Hopeful Adoptive Mother

I already knew that trans-national adoption is problematic and a global problem.  I was riveted reading a OLD story in Mother Jones magazine from the Nov/Dec 2007 issue titled – Did I Steal My Daughter ? by Elizabeth Larsen.

She started a journal to document her daughter’s adoption.  In this she writes, “I feel so sad for the pain your birth mother must be in since she is not able to raise you,” I wrote. “But I believe now that I am your ‘real’ mommy.” Reading those words now sparks a flash of shame. Because even though my daughter was, as is required by U.S. immigration law, legally classified as an orphan, she had two Guatemalan parents who were very much alive.

People have been parenting children not born to them since the dawn of time. But adoption as an irrevocable severing of a child’s relationship with her biological family is largely a European and American practice.

“Informal adoption and kinship care have always existed, but our form of formalized adoption by nonrelatives is very, very new,” advises Hollee McGinnis, policy and operations director of the Evan B. Donaldson Adoption Institute, a research and advocacy organization.

The push toward secrecy and sealed records took hold in the postwar culture, when adoptions were increasingly run by social workers. Confidentiality was thought to shield both mothers and children from the stigma of illegitimacy, and it allowed parents to hide their infertility even from their own children—birth certificates were simply changed to list the adoptive parents.

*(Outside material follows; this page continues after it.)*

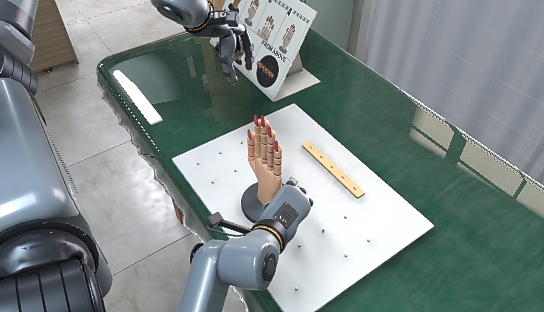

As more women gained access to contraceptives and legal abortion, and the stigma of unwed pregnancy lessened, fewer American women placed their babies for adoption, and those who did had more power to get what they wanted, including knowing their children’s fate. Today, almost no American woman deciding on adoption seeks anonymity; roughly 90 percent of mothers have met their children’s adoptive parents, and most helped choose them.

While society has belatedly acknowledged the trauma of American women who were forced to surrender their children, birth families abroad have remained shrouded in mystery, allowing parents and professionals to invent the narrative that best suits them. “Practitioners 20 years ago assumed we were rescued from these horrific nations and would never go back,” says Hollee McGinnis, who was adopted from Korea when she was three and has been in touch with her Korean family for more than a decade.